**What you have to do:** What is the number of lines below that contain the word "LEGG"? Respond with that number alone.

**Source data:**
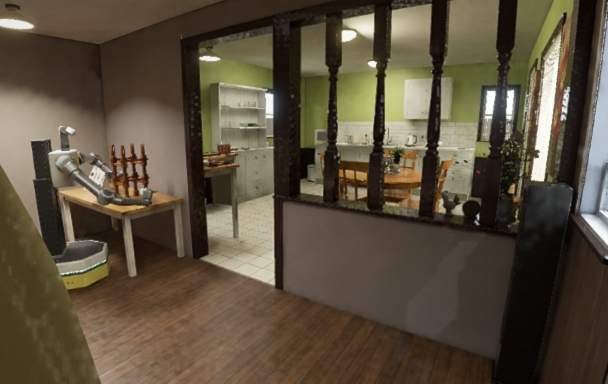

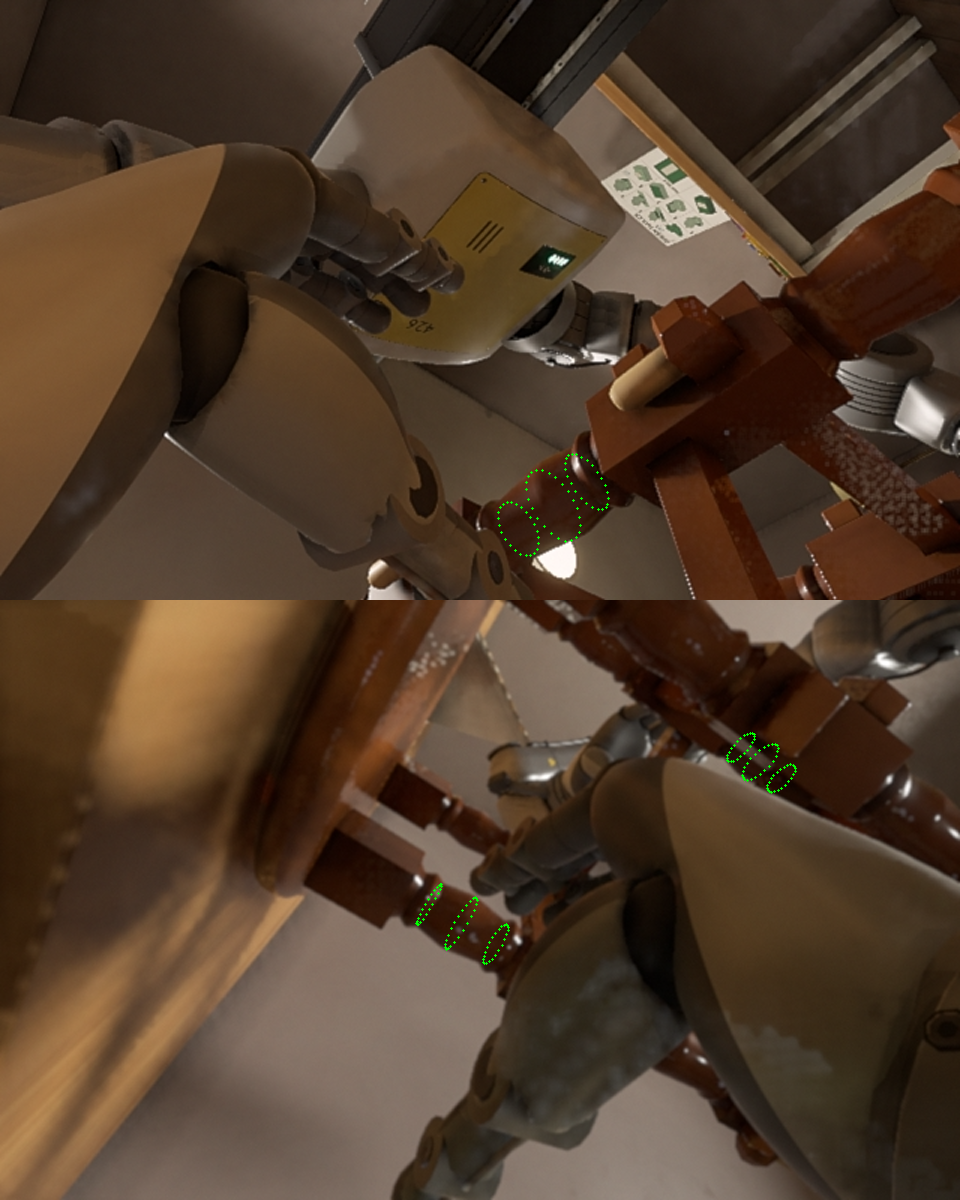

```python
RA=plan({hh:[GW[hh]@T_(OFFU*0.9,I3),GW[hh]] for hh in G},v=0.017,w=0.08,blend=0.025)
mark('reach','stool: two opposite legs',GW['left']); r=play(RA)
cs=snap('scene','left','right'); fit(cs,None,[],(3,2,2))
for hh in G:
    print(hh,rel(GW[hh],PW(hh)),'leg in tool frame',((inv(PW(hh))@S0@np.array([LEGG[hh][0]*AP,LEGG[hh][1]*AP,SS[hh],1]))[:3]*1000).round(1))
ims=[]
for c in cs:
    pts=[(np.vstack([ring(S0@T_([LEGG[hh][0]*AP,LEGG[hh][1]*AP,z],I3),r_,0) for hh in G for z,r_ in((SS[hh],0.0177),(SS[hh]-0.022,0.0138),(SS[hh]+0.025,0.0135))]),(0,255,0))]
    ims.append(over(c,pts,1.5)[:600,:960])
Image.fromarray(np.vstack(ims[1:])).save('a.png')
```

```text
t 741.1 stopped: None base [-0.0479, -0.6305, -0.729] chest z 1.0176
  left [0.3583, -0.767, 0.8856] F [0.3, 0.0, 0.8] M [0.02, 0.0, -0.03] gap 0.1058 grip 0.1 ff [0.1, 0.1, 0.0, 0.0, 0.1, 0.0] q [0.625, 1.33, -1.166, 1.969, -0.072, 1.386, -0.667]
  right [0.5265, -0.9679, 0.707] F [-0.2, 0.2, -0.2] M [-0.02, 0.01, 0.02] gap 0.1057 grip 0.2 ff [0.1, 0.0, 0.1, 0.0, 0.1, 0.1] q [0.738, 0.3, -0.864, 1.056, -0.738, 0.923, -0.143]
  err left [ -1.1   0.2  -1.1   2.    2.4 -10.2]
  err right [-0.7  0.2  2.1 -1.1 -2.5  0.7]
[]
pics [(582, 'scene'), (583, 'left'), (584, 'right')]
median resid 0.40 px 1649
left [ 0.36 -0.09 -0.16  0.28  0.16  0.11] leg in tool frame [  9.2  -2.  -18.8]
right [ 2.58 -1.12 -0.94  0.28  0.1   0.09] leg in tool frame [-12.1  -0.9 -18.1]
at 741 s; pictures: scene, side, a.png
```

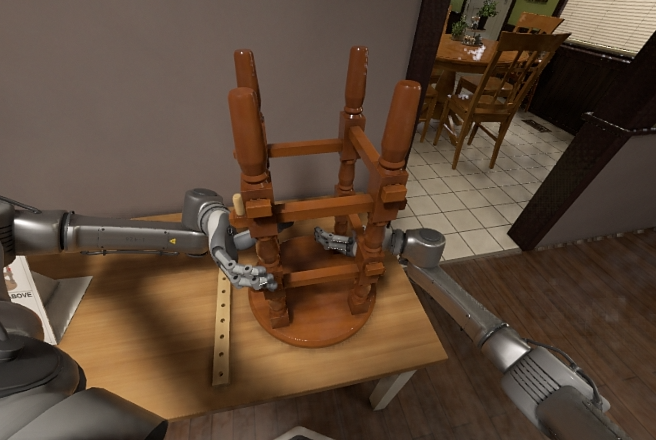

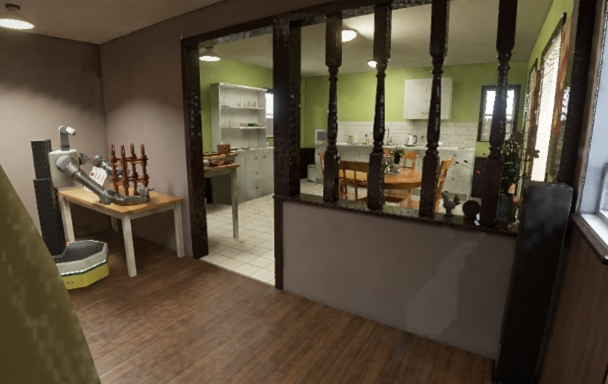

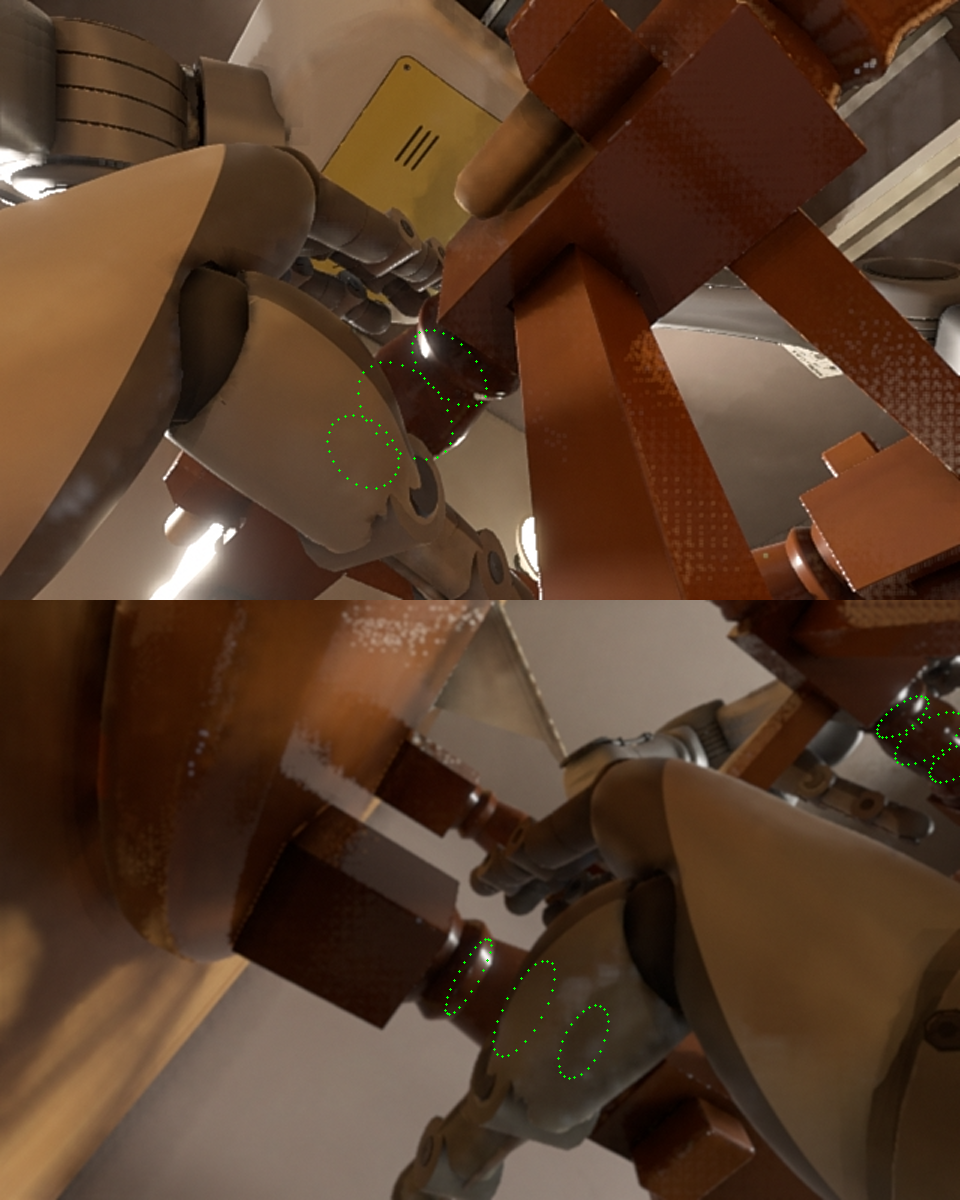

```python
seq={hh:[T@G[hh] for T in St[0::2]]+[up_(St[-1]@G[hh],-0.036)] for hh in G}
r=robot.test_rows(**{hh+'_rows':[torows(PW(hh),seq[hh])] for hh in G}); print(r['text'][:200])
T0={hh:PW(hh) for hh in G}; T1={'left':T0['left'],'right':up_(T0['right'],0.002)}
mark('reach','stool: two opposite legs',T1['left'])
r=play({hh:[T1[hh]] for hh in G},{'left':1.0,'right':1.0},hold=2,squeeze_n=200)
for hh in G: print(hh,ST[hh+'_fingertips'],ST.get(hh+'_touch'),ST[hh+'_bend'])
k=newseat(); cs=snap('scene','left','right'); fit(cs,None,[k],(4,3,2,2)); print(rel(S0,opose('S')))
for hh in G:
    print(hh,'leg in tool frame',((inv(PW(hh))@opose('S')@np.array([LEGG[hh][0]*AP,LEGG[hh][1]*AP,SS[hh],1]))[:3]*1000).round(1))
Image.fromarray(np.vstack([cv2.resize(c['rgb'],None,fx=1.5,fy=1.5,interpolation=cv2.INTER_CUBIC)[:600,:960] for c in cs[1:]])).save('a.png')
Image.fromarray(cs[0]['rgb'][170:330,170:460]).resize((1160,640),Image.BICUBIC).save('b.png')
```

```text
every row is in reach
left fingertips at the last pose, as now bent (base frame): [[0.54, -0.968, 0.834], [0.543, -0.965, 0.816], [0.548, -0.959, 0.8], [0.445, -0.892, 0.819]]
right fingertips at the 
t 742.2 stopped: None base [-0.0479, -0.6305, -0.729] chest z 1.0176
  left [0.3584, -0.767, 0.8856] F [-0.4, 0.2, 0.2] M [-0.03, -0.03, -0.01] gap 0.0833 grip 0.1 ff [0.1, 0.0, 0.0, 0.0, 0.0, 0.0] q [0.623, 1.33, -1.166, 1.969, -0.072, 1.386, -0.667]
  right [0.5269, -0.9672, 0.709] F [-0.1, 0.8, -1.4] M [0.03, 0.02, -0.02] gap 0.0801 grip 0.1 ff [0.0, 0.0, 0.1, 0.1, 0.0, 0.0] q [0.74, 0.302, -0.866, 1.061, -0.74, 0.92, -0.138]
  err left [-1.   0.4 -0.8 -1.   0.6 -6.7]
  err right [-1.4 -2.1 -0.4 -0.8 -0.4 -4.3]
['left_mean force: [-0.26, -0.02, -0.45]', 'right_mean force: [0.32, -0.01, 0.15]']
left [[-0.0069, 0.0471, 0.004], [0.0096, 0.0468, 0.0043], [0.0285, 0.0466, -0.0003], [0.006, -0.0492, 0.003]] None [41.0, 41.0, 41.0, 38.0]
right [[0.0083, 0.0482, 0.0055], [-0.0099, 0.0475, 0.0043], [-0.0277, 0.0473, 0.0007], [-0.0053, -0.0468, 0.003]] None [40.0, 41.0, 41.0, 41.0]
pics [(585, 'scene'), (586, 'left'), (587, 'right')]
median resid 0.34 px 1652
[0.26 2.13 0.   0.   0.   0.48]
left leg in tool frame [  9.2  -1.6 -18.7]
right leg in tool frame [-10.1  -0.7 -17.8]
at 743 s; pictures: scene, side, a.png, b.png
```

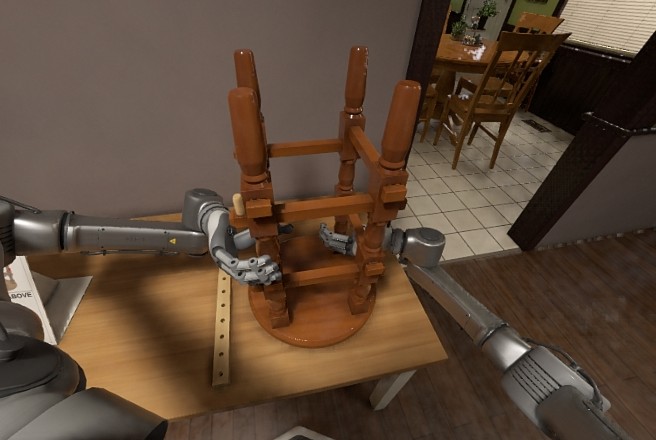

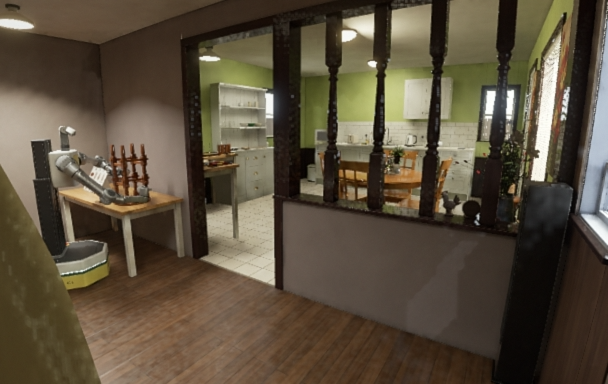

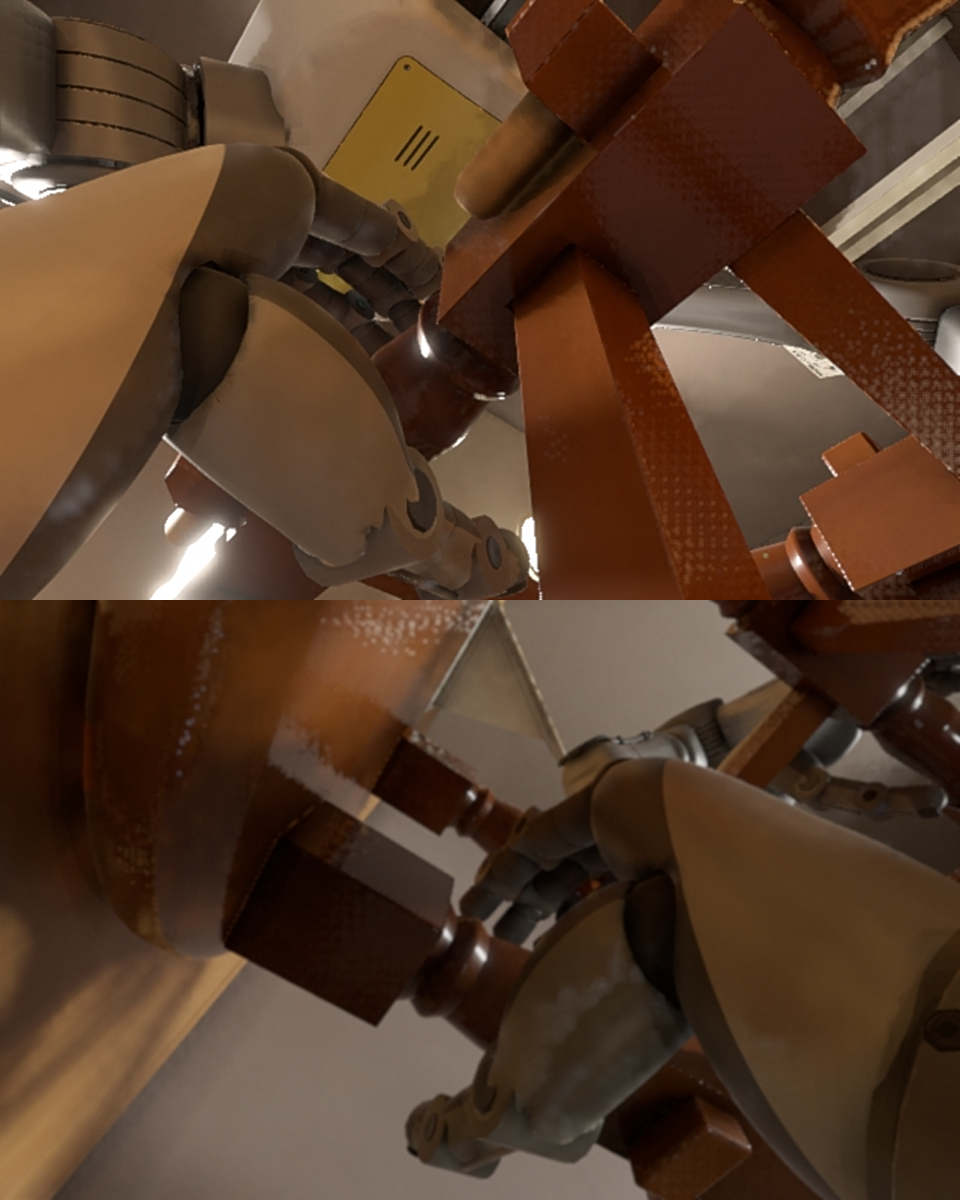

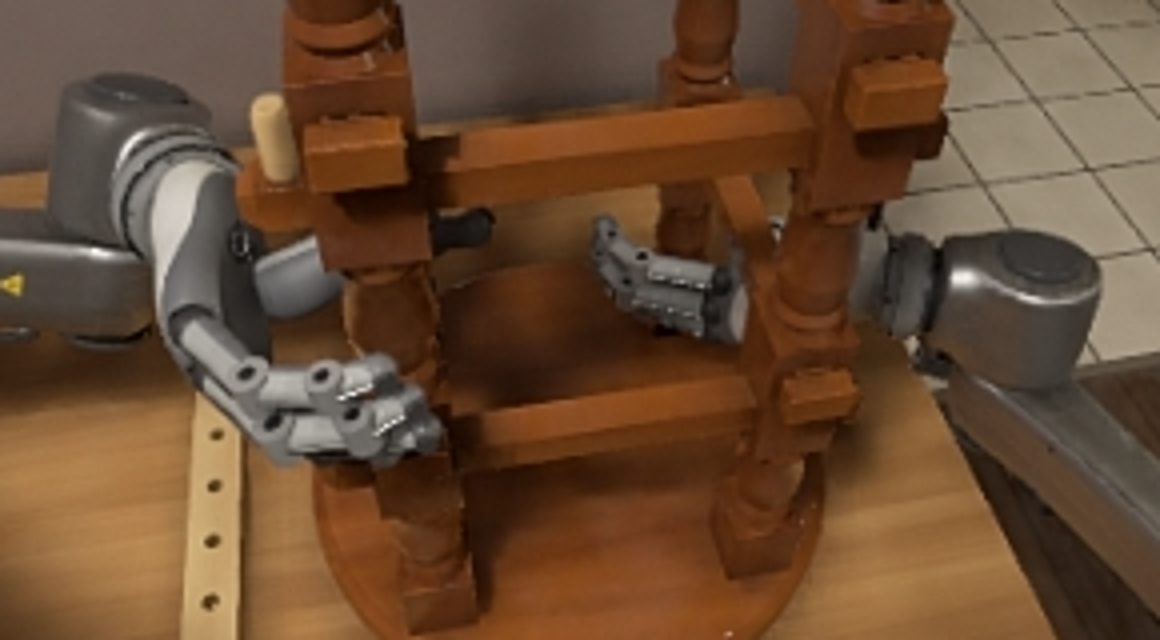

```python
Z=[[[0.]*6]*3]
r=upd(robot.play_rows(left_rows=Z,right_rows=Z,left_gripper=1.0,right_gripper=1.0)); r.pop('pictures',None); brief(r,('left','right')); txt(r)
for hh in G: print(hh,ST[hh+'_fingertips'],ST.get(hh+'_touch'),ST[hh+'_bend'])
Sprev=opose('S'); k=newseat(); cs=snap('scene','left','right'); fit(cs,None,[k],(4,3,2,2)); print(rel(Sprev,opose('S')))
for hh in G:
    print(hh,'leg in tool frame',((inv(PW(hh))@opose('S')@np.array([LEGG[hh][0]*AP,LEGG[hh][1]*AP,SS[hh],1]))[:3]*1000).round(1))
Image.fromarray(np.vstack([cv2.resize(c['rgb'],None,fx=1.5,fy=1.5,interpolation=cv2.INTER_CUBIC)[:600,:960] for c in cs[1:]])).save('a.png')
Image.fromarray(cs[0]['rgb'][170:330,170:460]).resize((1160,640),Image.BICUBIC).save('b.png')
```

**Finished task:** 4